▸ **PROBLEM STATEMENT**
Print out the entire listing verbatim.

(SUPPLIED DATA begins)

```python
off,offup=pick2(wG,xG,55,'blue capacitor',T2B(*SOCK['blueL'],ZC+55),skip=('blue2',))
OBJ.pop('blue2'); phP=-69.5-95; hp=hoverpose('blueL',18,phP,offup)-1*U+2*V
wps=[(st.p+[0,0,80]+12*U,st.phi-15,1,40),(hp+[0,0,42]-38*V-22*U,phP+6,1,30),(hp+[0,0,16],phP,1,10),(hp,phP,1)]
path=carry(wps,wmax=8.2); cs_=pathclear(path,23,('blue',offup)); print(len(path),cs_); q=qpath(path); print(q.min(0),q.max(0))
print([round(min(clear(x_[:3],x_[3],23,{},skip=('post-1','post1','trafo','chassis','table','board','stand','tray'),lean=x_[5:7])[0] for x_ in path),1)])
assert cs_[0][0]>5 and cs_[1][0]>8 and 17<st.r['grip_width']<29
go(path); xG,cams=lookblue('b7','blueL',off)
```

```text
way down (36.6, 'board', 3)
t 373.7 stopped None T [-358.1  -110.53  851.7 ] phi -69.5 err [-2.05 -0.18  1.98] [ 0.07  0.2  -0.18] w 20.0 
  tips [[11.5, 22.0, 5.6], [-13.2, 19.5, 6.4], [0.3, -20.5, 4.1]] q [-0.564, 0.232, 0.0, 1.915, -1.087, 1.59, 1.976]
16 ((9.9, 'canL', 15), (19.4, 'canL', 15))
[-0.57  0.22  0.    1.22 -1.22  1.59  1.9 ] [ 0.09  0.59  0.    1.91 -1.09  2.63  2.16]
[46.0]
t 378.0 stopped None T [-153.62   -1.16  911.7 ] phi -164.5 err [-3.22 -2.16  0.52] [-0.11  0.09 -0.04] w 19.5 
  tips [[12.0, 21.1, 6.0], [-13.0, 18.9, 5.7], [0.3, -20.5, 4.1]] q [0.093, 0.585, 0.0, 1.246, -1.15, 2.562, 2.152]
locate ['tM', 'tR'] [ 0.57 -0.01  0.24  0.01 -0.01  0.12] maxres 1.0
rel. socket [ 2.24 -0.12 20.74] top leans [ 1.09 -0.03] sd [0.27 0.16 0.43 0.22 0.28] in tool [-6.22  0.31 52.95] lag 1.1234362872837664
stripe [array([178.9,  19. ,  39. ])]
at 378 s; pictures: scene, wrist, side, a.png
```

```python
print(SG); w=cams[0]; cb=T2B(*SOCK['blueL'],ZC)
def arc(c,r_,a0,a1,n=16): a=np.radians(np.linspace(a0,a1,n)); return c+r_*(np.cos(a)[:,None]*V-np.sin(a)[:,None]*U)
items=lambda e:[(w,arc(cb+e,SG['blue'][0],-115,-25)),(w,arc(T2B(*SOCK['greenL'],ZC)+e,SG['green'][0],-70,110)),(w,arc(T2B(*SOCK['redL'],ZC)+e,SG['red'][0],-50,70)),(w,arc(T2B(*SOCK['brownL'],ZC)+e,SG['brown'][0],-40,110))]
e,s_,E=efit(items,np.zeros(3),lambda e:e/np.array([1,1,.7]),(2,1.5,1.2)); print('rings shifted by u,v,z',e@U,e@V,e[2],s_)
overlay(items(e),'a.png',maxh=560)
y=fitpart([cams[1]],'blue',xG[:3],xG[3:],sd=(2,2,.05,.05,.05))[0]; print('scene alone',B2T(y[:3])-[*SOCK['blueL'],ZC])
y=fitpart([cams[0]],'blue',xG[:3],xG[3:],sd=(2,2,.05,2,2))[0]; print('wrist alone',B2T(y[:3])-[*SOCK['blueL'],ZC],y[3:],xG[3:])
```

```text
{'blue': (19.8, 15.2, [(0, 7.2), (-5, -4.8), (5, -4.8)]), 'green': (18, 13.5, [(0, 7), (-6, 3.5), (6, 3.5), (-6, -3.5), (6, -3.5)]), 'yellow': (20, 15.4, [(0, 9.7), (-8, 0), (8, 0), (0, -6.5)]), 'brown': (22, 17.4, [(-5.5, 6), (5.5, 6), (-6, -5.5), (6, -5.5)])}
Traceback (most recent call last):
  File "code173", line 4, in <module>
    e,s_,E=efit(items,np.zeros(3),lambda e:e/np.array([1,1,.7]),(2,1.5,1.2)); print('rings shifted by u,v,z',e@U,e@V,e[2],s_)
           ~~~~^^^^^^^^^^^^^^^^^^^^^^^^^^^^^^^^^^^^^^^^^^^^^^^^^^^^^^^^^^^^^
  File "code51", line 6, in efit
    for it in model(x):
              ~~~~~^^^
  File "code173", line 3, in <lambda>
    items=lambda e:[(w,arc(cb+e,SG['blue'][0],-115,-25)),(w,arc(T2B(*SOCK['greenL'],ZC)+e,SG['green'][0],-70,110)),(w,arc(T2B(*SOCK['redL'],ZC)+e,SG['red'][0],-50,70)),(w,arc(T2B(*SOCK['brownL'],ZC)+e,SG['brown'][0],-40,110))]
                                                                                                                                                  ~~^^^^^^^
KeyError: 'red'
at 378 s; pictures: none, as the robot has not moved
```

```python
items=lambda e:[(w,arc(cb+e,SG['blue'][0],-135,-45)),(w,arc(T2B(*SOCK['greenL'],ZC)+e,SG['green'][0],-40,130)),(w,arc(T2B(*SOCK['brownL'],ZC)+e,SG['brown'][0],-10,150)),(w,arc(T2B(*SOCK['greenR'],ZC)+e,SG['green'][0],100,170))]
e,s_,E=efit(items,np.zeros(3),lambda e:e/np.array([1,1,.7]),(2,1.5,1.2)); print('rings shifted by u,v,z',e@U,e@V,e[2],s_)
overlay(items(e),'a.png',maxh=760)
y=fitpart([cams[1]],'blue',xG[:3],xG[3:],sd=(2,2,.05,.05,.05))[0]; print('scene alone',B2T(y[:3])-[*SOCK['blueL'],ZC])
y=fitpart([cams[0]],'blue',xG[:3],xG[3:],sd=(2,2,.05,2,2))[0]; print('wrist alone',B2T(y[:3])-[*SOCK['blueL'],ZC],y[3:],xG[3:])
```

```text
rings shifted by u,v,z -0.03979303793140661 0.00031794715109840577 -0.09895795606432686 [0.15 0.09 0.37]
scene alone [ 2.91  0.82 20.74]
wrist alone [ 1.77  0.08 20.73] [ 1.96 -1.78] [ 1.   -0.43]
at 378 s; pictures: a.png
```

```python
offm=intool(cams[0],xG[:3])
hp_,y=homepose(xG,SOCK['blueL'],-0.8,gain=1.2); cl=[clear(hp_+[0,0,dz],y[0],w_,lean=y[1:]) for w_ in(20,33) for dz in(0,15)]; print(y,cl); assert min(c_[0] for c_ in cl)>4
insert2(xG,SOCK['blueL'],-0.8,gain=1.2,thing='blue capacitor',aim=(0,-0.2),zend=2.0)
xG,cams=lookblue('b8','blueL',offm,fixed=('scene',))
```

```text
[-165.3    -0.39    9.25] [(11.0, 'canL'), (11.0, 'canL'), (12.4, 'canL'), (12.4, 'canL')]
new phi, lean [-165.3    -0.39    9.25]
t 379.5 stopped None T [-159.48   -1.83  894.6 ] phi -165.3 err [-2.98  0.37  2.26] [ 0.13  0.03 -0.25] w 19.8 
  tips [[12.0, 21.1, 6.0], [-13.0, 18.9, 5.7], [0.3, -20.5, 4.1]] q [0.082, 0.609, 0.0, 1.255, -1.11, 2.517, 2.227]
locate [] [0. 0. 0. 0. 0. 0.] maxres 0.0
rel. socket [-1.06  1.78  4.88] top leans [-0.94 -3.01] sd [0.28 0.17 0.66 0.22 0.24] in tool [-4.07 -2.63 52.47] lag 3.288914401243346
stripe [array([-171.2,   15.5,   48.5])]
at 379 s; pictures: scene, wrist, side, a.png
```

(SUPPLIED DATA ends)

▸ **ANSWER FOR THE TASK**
```python
off,offup=pick2(wG,xG,55,'blue capacitor',T2B(*SOCK['blueL'],ZC+55),skip=('blue2',))
OBJ.pop('blue2'); phP=-69.5-95; hp=hoverpose('blueL',18,phP,offup)-1*U+2*V
wps=[(st.p+[0,0,80]+12*U,st.phi-15,1,40),(hp+[0,0,42]-38*V-22*U,phP+6,1,30),(hp+[0,0,16],phP,1,10),(hp,phP,1)]
path=carry(wps,wmax=8.2); cs_=pathclear(path,23,('blue',offup)); print(len(path),cs_); q=qpath(path); print(q.min(0),q.max(0))
print([round(min(clear(x_[:3],x_[3],23,{},skip=('post-1','post1','trafo','chassis','table','board','stand','tray'),lean=x_[5:7])[0] for x_ in path),1)])
assert cs_[0][0]>5 and cs_[1][0]>8 and 17<st.r['grip_width']<29
go(path); xG,cams=lookblue('b7','blueL',off)
```

```text
way down (36.6, 'board', 3)
t 373.7 stopped None T [-358.1  -110.53  851.7 ] phi -69.5 err [-2.05 -0.18  1.98] [ 0.07  0.2  -0.18] w 20.0 
  tips [[11.5, 22.0, 5.6], [-13.2, 19.5, 6.4], [0.3, -20.5, 4.1]] q [-0.564, 0.232, 0.0, 1.915, -1.087, 1.59, 1.976]
16 ((9.9, 'canL', 15), (19.4, 'canL', 15))
[-0.57  0.22  0.    1.22 -1.22  1.59  1.9 ] [ 0.09  0.59  0.    1.91 -1.09  2.63  2.16]
[46.0]
t 378.0 stopped None T [-153.62   -1.16  911.7 ] phi -164.5 err [-3.22 -2.16  0.52] [-0.11  0.09 -0.04] w 19.5 
  tips [[12.0, 21.1, 6.0], [-13.0, 18.9, 5.7], [0.3, -20.5, 4.1]] q [0.093, 0.585, 0.0, 1.246, -1.15, 2.562, 2.152]
locate ['tM', 'tR'] [ 0.57 -0.01  0.24  0.01 -0.01  0.12] maxres 1.0
rel. socket [ 2.24 -0.12 20.74] top leans [ 1.09 -0.03] sd [0.27 0.16 0.43 0.22 0.28] in tool [-6.22  0.31 52.95] lag 1.1234362872837664
stripe [array([178.9,  19. ,  39. ])]
at 378 s; pictures: scene, wrist, side, a.png
```

```python
print(SG); w=cams[0]; cb=T2B(*SOCK['blueL'],ZC)
def arc(c,r_,a0,a1,n=16): a=np.radians(np.linspace(a0,a1,n)); return c+r_*(np.cos(a)[:,None]*V-np.sin(a)[:,None]*U)
items=lambda e:[(w,arc(cb+e,SG['blue'][0],-115,-25)),(w,arc(T2B(*SOCK['greenL'],ZC)+e,SG['green'][0],-70,110)),(w,arc(T2B(*SOCK['redL'],ZC)+e,SG['red'][0],-50,70)),(w,arc(T2B(*SOCK['brownL'],ZC)+e,SG['brown'][0],-40,110))]
e,s_,E=efit(items,np.zeros(3),lambda e:e/np.array([1,1,.7]),(2,1.5,1.2)); print('rings shifted by u,v,z',e@U,e@V,e[2],s_)
overlay(items(e),'a.png',maxh=560)
y=fitpart([cams[1]],'blue',xG[:3],xG[3:],sd=(2,2,.05,.05,.05))[0]; print('scene alone',B2T(y[:3])-[*SOCK['blueL'],ZC])
y=fitpart([cams[0]],'blue',xG[:3],xG[3:],sd=(2,2,.05,2,2))[0]; print('wrist alone',B2T(y[:3])-[*SOCK['blueL'],ZC],y[3:],xG[3:])
```

```text
{'blue': (19.8, 15.2, [(0, 7.2), (-5, -4.8), (5, -4.8)]), 'green': (18, 13.5, [(0, 7), (-6, 3.5), (6, 3.5), (-6, -3.5), (6, -3.5)]), 'yellow': (20, 15.4, [(0, 9.7), (-8, 0), (8, 0), (0, -6.5)]), 'brown': (22, 17.4, [(-5.5, 6), (5.5, 6), (-6, -5.5), (6, -5.5)])}
Traceback (most recent call last):
  File "code173", line 4, in <module>
    e,s_,E=efit(items,np.zeros(3),lambda e:e/np.array([1,1,.7]),(2,1.5,1.2)); print('rings shifted by u,v,z',e@U,e@V,e[2],s_)
           ~~~~^^^^^^^^^^^^^^^^^^^^^^^^^^^^^^^^^^^^^^^^^^^^^^^^^^^^^^^^^^^^^
  File "code51", line 6, in efit
    for it in model(x):
              ~~~~~^^^
  File "code173", line 3, in <lambda>
    items=lambda e:[(w,arc(cb+e,SG['blue'][0],-115,-25)),(w,arc(T2B(*SOCK['greenL'],ZC)+e,SG['green'][0],-70,110)),(w,arc(T2B(*SOCK['redL'],ZC)+e,SG['red'][0],-50,70)),(w,arc(T2B(*SOCK['brownL'],ZC)+e,SG['brown'][0],-40,110))]
                                                                                                                                                  ~~^^^^^^^
KeyError: 'red'
at 378 s; pictures: none, as the robot has not moved
```

```python
items=lambda e:[(w,arc(cb+e,SG['blue'][0],-135,-45)),(w,arc(T2B(*SOCK['greenL'],ZC)+e,SG['green'][0],-40,130)),(w,arc(T2B(*SOCK['brownL'],ZC)+e,SG['brown'][0],-10,150)),(w,arc(T2B(*SOCK['greenR'],ZC)+e,SG['green'][0],100,170))]
e,s_,E=efit(items,np.zeros(3),lambda e:e/np.array([1,1,.7]),(2,1.5,1.2)); print('rings shifted by u,v,z',e@U,e@V,e[2],s_)
overlay(items(e),'a.png',maxh=760)
y=fitpart([cams[1]],'blue',xG[:3],xG[3:],sd=(2,2,.05,.05,.05))[0]; print('scene alone',B2T(y[:3])-[*SOCK['blueL'],ZC])
y=fitpart([cams[0]],'blue',xG[:3],xG[3:],sd=(2,2,.05,2,2))[0]; print('wrist alone',B2T(y[:3])-[*SOCK['blueL'],ZC],y[3:],xG[3:])
```

```text
rings shifted by u,v,z -0.03979303793140661 0.00031794715109840577 -0.09895795606432686 [0.15 0.09 0.37]
scene alone [ 2.91  0.82 20.74]
wrist alone [ 1.77  0.08 20.73] [ 1.96 -1.78] [ 1.   -0.43]
at 378 s; pictures: a.png
```

```python
offm=intool(cams[0],xG[:3])
hp_,y=homepose(xG,SOCK['blueL'],-0.8,gain=1.2); cl=[clear(hp_+[0,0,dz],y[0],w_,lean=y[1:]) for w_ in(20,33) for dz in(0,15)]; print(y,cl); assert min(c_[0] for c_ in cl)>4
insert2(xG,SOCK['blueL'],-0.8,gain=1.2,thing='blue capacitor',aim=(0,-0.2),zend=2.0)
xG,cams=lookblue('b8','blueL',offm,fixed=('scene',))
```

```text
[-165.3    -0.39    9.25] [(11.0, 'canL'), (11.0, 'canL'), (12.4, 'canL'), (12.4, 'canL')]
new phi, lean [-165.3    -0.39    9.25]
t 379.5 stopped None T [-159.48   -1.83  894.6 ] phi -165.3 err [-2.98  0.37  2.26] [ 0.13  0.03 -0.25] w 19.8 
  tips [[12.0, 21.1, 6.0], [-13.0, 18.9, 5.7], [0.3, -20.5, 4.1]] q [0.082, 0.609, 0.0, 1.255, -1.11, 2.517, 2.227]
locate [] [0. 0. 0. 0. 0. 0.] maxres 0.0
rel. socket [-1.06  1.78  4.88] top leans [-0.94 -3.01] sd [0.28 0.17 0.66 0.22 0.24] in tool [-4.07 -2.63 52.47] lag 3.288914401243346
stripe [array([-171.2,   15.5,   48.5])]
at 379 s; pictures: scene, wrist, side, a.png
```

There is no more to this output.